Te Whatu Ora owes health professionals more than $3b for leave and holiday pay

Many doctors cannot take leave because there is no-one to replace them, the Association of Salaried Medical Specialists says.
Many doctors cannot take leave because there is no-one to replace them, the Association of Salaried Medical Specialists says. Photo credit: Getty Images

By Ruth Hill for RNZ

Thousands of doctors, nurses and other health workers are owed billions of dollars for incorrectly calculated holiday pay and untaken annual leave, according to Te Whatu Ora's first annual report, which has just been released.

It shows that as of the end of June, the agency was carrying over nearly $1.2b annual leave - more than $16,000 each for its 72,594 staff FTE permanent and fixed term.

Association of Salaried Medical Specialists executive director Sarah Dalton said many doctors could not take leave because there was no-one to replace them.

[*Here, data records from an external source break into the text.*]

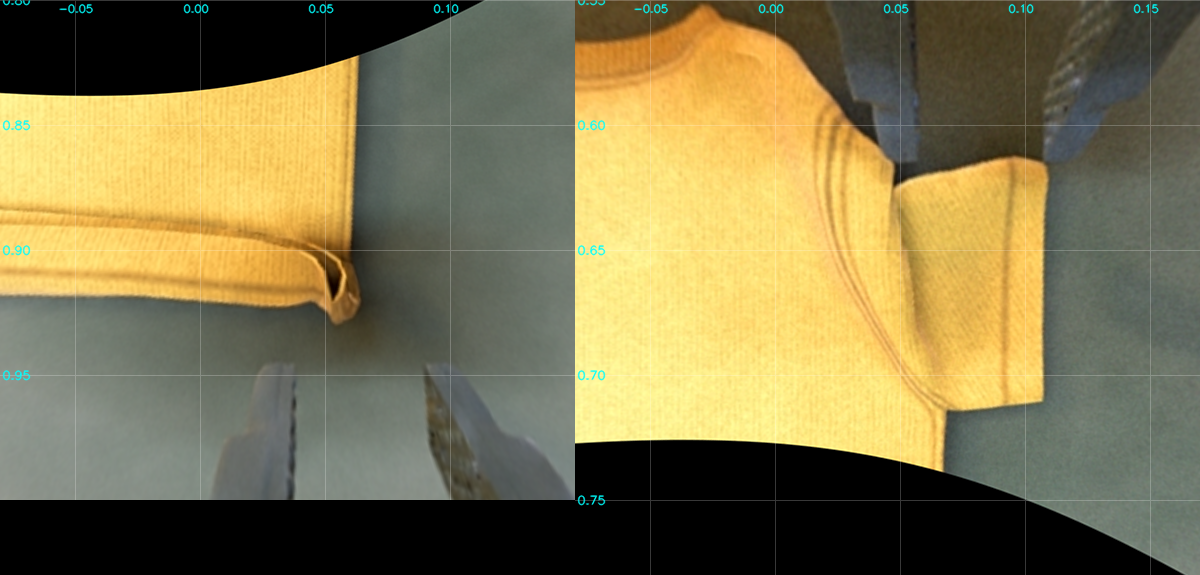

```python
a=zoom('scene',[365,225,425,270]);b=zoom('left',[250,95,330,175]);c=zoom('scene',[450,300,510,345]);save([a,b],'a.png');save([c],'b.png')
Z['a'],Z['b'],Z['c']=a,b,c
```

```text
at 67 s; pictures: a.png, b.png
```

"There's some ridiculous amount of annual leave owing to doctors, a thousand years I think, and that's a combination of people being unable to access their leave, or being reluctant to access their leave because they know what the effect will be on their colleagues in departments that are now routinely understaffed." 

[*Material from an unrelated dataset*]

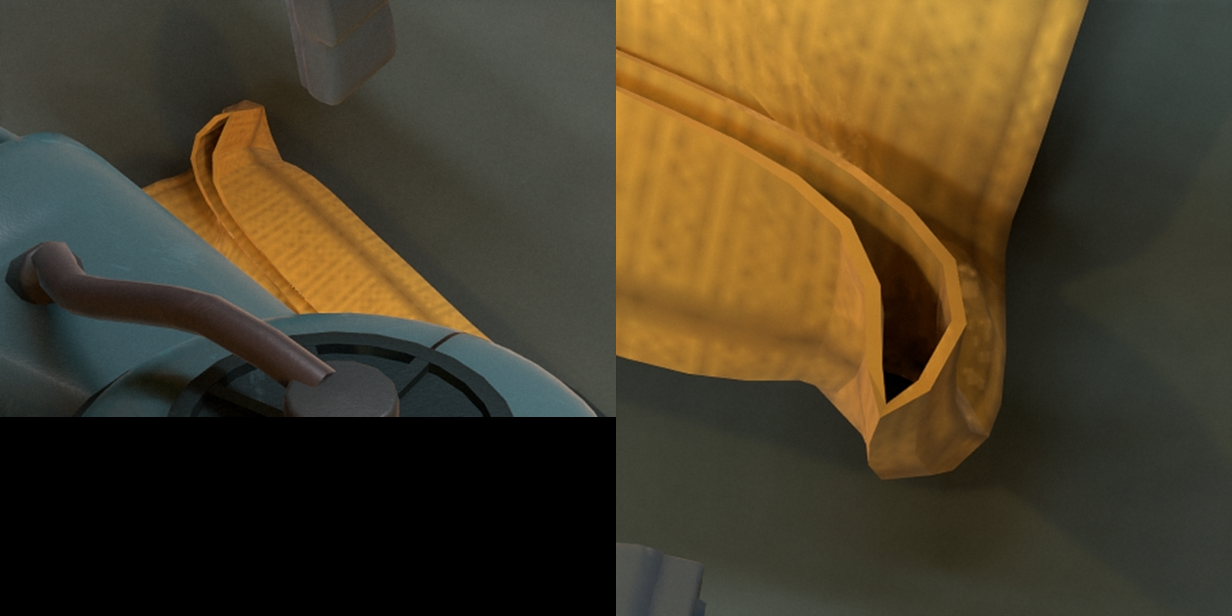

Meanwhile, about 270,000 past and present Te Whatu Ora employees were owed more than $2.1b in Holidays Act remediation payments.

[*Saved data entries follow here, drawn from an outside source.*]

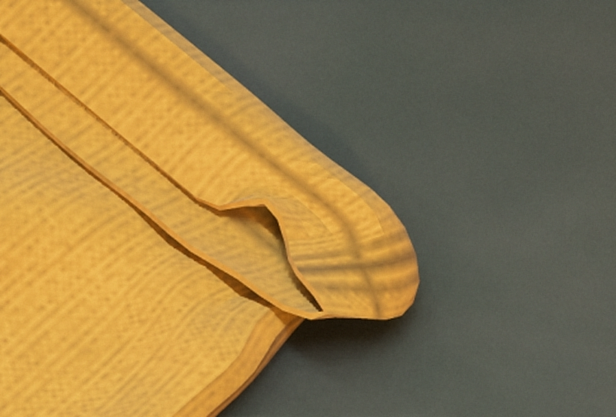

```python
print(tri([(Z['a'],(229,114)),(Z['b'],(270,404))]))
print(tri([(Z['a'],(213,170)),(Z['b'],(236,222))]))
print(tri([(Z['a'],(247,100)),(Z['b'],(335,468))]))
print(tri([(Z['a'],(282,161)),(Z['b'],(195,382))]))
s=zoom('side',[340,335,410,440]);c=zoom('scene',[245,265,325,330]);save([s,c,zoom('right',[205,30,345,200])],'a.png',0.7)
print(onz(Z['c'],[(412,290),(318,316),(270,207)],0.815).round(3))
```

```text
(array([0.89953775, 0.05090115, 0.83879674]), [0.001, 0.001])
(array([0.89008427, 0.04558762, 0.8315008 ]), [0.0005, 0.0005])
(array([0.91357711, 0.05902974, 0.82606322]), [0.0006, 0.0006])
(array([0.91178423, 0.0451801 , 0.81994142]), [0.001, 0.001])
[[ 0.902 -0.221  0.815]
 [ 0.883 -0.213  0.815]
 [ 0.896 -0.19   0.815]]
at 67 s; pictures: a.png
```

On top of that, there were overdue pay equity agreements (the subject of legal action by the nurses' union), additional duties payments from understaffing and collective settlements, Dalton said.

"All of those pile up and up and up, that's a massively complex set of transactions for payroll systems to try and manage using payroll systems that are not yet compliant.

"So, it may be that like some other unions, at some point we will have to contemplate compliance action." 

Resident Doctors' Association head Deborah Powell said some individuals were owed tens of thousands of dollars, "up to $50 or $60,000 in some cases".

 "That's their money that they're being denied. There's the Holidays Act, that's the worst, but there is pay equity money that's owed, there are collective employment agreements that have been settled but don't get paid out for six months, maybe longer.

"It's not fair."

Antiquated, fragmented payroll systems were yet another legacy of decades of under-investment in the health sector, Dr Powell said. 

"We're now in a situation where a majority of those payrolls aren't supported anymore. The original vendors of those systems have given up. They've moved on to more modern payroll systems."

Chief People Officer Andrew Slater.
Chief People Officer Andrew Slater. Photo credit: Newshub

Te Whatu Ora chief people officer Andrew Slater said the agency was "absolutely committed" to ensuring its staff were correctly paid.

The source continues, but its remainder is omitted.